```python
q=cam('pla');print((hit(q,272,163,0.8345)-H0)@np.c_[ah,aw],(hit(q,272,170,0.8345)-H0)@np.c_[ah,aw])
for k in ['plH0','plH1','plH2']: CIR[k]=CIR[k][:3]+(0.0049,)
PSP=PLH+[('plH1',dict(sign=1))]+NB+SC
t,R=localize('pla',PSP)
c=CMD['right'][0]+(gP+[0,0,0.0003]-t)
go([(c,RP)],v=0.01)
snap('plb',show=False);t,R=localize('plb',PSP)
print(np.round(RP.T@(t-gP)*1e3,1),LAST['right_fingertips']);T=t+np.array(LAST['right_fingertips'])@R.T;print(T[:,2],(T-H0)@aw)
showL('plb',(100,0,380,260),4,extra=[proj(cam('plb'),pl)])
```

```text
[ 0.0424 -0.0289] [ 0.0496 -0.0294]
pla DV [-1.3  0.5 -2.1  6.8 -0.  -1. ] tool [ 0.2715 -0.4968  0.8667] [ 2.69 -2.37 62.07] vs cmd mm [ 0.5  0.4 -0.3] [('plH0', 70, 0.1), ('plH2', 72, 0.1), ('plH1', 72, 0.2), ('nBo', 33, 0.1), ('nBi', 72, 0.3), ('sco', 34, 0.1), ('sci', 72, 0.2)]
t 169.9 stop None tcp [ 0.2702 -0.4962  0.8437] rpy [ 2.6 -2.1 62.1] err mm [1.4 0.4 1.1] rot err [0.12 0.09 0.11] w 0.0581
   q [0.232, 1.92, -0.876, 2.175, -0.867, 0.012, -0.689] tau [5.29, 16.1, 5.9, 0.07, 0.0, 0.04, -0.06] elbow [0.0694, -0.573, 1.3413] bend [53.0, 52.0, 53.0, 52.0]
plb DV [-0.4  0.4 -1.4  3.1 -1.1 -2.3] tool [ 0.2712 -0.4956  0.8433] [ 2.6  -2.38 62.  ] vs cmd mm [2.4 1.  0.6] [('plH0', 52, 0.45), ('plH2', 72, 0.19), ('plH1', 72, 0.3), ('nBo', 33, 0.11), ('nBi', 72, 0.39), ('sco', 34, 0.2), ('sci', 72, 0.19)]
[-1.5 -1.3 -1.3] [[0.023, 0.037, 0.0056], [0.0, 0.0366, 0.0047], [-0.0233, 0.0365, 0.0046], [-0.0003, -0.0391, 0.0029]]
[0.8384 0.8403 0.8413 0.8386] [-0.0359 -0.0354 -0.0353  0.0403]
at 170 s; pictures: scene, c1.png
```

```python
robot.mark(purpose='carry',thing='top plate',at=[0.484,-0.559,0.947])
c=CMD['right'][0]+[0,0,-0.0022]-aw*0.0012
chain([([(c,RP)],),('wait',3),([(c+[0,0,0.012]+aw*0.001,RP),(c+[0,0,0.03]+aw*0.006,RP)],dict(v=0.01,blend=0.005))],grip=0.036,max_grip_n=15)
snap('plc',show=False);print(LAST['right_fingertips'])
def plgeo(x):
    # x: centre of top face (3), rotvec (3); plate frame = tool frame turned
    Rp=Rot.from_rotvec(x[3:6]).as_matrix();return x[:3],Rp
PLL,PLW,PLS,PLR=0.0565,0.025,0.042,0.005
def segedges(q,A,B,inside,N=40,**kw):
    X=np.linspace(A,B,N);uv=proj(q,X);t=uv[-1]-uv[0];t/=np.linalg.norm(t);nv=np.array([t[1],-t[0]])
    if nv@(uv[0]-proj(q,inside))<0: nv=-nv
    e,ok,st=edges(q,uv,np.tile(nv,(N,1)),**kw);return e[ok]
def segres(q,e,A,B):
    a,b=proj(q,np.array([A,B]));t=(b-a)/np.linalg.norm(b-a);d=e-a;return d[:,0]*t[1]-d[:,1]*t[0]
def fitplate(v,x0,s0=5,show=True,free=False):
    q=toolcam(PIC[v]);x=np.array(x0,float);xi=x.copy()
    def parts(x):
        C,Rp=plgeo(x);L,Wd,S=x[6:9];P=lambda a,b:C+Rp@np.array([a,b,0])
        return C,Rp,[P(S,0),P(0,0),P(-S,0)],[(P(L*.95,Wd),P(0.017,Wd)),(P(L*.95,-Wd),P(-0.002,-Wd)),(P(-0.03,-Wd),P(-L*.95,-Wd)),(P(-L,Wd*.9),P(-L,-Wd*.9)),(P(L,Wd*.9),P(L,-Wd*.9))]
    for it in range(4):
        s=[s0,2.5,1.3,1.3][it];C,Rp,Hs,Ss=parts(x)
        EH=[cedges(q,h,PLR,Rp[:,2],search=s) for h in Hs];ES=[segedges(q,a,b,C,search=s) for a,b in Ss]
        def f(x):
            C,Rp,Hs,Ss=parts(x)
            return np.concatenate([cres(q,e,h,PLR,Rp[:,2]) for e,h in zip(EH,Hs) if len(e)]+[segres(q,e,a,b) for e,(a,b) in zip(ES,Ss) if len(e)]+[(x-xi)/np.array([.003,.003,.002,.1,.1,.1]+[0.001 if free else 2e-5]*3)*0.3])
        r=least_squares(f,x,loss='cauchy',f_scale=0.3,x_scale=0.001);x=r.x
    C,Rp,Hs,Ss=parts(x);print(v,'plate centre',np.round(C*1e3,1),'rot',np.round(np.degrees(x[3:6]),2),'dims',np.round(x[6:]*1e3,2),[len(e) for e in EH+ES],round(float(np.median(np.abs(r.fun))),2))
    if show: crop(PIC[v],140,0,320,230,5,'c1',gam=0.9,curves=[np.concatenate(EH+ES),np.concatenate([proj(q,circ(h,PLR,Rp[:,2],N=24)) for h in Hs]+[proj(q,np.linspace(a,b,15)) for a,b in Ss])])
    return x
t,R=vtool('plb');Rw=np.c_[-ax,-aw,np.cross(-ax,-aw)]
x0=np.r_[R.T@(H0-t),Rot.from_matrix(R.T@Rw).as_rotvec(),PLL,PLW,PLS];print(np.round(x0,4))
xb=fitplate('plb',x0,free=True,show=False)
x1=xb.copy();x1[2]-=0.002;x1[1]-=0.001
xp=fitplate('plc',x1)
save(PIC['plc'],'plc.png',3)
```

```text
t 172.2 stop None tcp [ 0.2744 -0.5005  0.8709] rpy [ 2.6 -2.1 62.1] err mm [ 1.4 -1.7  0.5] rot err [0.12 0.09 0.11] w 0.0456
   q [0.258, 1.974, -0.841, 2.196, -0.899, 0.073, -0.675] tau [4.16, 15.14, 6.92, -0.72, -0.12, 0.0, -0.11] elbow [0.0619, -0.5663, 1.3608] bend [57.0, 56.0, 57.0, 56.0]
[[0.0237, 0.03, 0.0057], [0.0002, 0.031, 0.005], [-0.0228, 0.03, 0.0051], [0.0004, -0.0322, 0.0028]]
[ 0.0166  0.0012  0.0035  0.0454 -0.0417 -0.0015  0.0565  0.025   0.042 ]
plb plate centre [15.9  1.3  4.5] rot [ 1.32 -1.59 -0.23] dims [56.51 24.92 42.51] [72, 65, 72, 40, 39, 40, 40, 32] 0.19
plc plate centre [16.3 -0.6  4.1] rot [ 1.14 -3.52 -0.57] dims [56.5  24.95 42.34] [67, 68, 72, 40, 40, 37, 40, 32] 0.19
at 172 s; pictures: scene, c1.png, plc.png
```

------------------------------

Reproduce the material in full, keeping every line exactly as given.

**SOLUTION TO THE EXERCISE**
```python
q=cam('pla');print((hit(q,272,163,0.8345)-H0)@np.c_[ah,aw],(hit(q,272,170,0.8345)-H0)@np.c_[ah,aw])
for k in ['plH0','plH1','plH2']: CIR[k]=CIR[k][:3]+(0.0049,)
PSP=PLH+[('plH1',dict(sign=1))]+NB+SC
t,R=localize('pla',PSP)
c=CMD['right'][0]+(gP+[0,0,0.0003]-t)
go([(c,RP)],v=0.01)
snap('plb',show=False);t,R=localize('plb',PSP)
print(np.round(RP.T@(t-gP)*1e3,1),LAST['right_fingertips']);T=t+np.array(LAST['right_fingertips'])@R.T;print(T[:,2],(T-H0)@aw)
showL('plb',(100,0,380,260),4,extra=[proj(cam('plb'),pl)])
```

```text
[ 0.0424 -0.0289] [ 0.0496 -0.0294]
pla DV [-1.3  0.5 -2.1  6.8 -0.  -1. ] tool [ 0.2715 -0.4968  0.8667] [ 2.69 -2.37 62.07] vs cmd mm [ 0.5  0.4 -0.3] [('plH0', 70, 0.1), ('plH2', 72, 0.1), ('plH1', 72, 0.2), ('nBo', 33, 0.1), ('nBi', 72, 0.3), ('sco', 34, 0.1), ('sci', 72, 0.2)]
t 169.9 stop None tcp [ 0.2702 -0.4962  0.8437] rpy [ 2.6 -2.1 62.1] err mm [1.4 0.4 1.1] rot err [0.12 0.09 0.11] w 0.0581
   q [0.232, 1.92, -0.876, 2.175, -0.867, 0.012, -0.689] tau [5.29, 16.1, 5.9, 0.07, 0.0, 0.04, -0.06] elbow [0.0694, -0.573, 1.3413] bend [53.0, 52.0, 53.0, 52.0]
plb DV [-0.4  0.4 -1.4  3.1 -1.1 -2.3] tool [ 0.2712 -0.4956  0.8433] [ 2.6  -2.38 62.  ] vs cmd mm [2.4 1.  0.6] [('plH0', 52, 0.45), ('plH2', 72, 0.19), ('plH1', 72, 0.3), ('nBo', 33, 0.11), ('nBi', 72, 0.39), ('sco', 34, 0.2), ('sci', 72, 0.19)]
[-1.5 -1.3 -1.3] [[0.023, 0.037, 0.0056], [0.0, 0.0366, 0.0047], [-0.0233, 0.0365, 0.0046], [-0.0003, -0.0391, 0.0029]]
[0.8384 0.8403 0.8413 0.8386] [-0.0359 -0.0354 -0.0353  0.0403]
at 170 s; pictures: scene, c1.png
```

```python
robot.mark(purpose='carry',thing='top plate',at=[0.484,-0.559,0.947])
c=CMD['right'][0]+[0,0,-0.0022]-aw*0.0012
chain([([(c,RP)],),('wait',3),([(c+[0,0,0.012]+aw*0.001,RP),(c+[0,0,0.03]+aw*0.006,RP)],dict(v=0.01,blend=0.005))],grip=0.036,max_grip_n=15)
snap('plc',show=False);print(LAST['right_fingertips'])
def plgeo(x):
    # x: centre of top face (3), rotvec (3); plate frame = tool frame turned
    Rp=Rot.from_rotvec(x[3:6]).as_matrix();return x[:3],Rp
PLL,PLW,PLS,PLR=0.0565,0.025,0.042,0.005
def segedges(q,A,B,inside,N=40,**kw):
    X=np.linspace(A,B,N);uv=proj(q,X);t=uv[-1]-uv[0];t/=np.linalg.norm(t);nv=np.array([t[1],-t[0]])
    if nv@(uv[0]-proj(q,inside))<0: nv=-nv
    e,ok,st=edges(q,uv,np.tile(nv,(N,1)),**kw);return e[ok]
def segres(q,e,A,B):
    a,b=proj(q,np.array([A,B]));t=(b-a)/np.linalg.norm(b-a);d=e-a;return d[:,0]*t[1]-d[:,1]*t[0]
def fitplate(v,x0,s0=5,show=True,free=False):
    q=toolcam(PIC[v]);x=np.array(x0,float);xi=x.copy()
    def parts(x):
        C,Rp=plgeo(x);L,Wd,S=x[6:9];P=lambda a,b:C+Rp@np.array([a,b,0])
        return C,Rp,[P(S,0),P(0,0),P(-S,0)],[(P(L*.95,Wd),P(0.017,Wd)),(P(L*.95,-Wd),P(-0.002,-Wd)),(P(-0.03,-Wd),P(-L*.95,-Wd)),(P(-L,Wd*.9),P(-L,-Wd*.9)),(P(L,Wd*.9),P(L,-Wd*.9))]
    for it in range(4):
        s=[s0,2.5,1.3,1.3][it];C,Rp,Hs,Ss=parts(x)
        EH=[cedges(q,h,PLR,Rp[:,2],search=s) for h in Hs];ES=[segedges(q,a,b,C,search=s) for a,b in Ss]
        def f(x):
            C,Rp,Hs,Ss=parts(x)
            return np.concatenate([cres(q,e,h,PLR,Rp[:,2]) for e,h in zip(EH,Hs) if len(e)]+[segres(q,e,a,b) for e,(a,b) in zip(ES,Ss) if len(e)]+[(x-xi)/np.array([.003,.003,.002,.1,.1,.1]+[0.001 if free else 2e-5]*3)*0.3])
        r=least_squares(f,x,loss='cauchy',f_scale=0.3,x_scale=0.001);x=r.x
    C,Rp,Hs,Ss=parts(x);print(v,'plate centre',np.round(C*1e3,1),'rot',np.round(np.degrees(x[3:6]),2),'dims',np.round(x[6:]*1e3,2),[len(e) for e in EH+ES],round(float(np.median(np.abs(r.fun))),2))
    if show: crop(PIC[v],140,0,320,230,5,'c1',gam=0.9,curves=[np.concatenate(EH+ES),np.concatenate([proj(q,circ(h,PLR,Rp[:,2],N=24)) for h in Hs]+[proj(q,np.linspace(a,b,15)) for a,b in Ss])])
    return x
t,R=vtool('plb');Rw=np.c_[-ax,-aw,np.cross(-ax,-aw)]
x0=np.r_[R.T@(H0-t),Rot.from_matrix(R.T@Rw).as_rotvec(),PLL,PLW,PLS];print(np.round(x0,4))
xb=fitplate('plb',x0,free=True,show=False)
x1=xb.copy();x1[2]-=0.002;x1[1]-=0.001
xp=fitplate('plc',x1)
save(PIC['plc'],'plc.png',3)
```

```text
t 172.2 stop None tcp [ 0.2744 -0.5005  0.8709] rpy [ 2.6 -2.1 62.1] err mm [ 1.4 -1.7  0.5] rot err [0.12 0.09 0.11] w 0.0456
   q [0.258, 1.974, -0.841, 2.196, -0.899, 0.073, -0.675] tau [4.16, 15.14, 6.92, -0.72, -0.12, 0.0, -0.11] elbow [0.0619, -0.5663, 1.3608] bend [57.0, 56.0, 57.0, 56.0]
[[0.0237, 0.03, 0.0057], [0.0002, 0.031, 0.005], [-0.0228, 0.03, 0.0051], [0.0004, -0.0322, 0.0028]]
[ 0.0166  0.0012  0.0035  0.0454 -0.0417 -0.0015  0.0565  0.025   0.042 ]
plb plate centre [15.9  1.3  4.5] rot [ 1.32 -1.59 -0.23] dims [56.51 24.92 42.51] [72, 65, 72, 40, 39, 40, 40, 32] 0.19
plc plate centre [16.3 -0.6  4.1] rot [ 1.14 -3.52 -0.57] dims [56.5  24.95 42.34] [67, 68, 72, 40, 40, 37, 40, 32] 0.19
at 172 s; pictures: scene, c1.png, plc.png
```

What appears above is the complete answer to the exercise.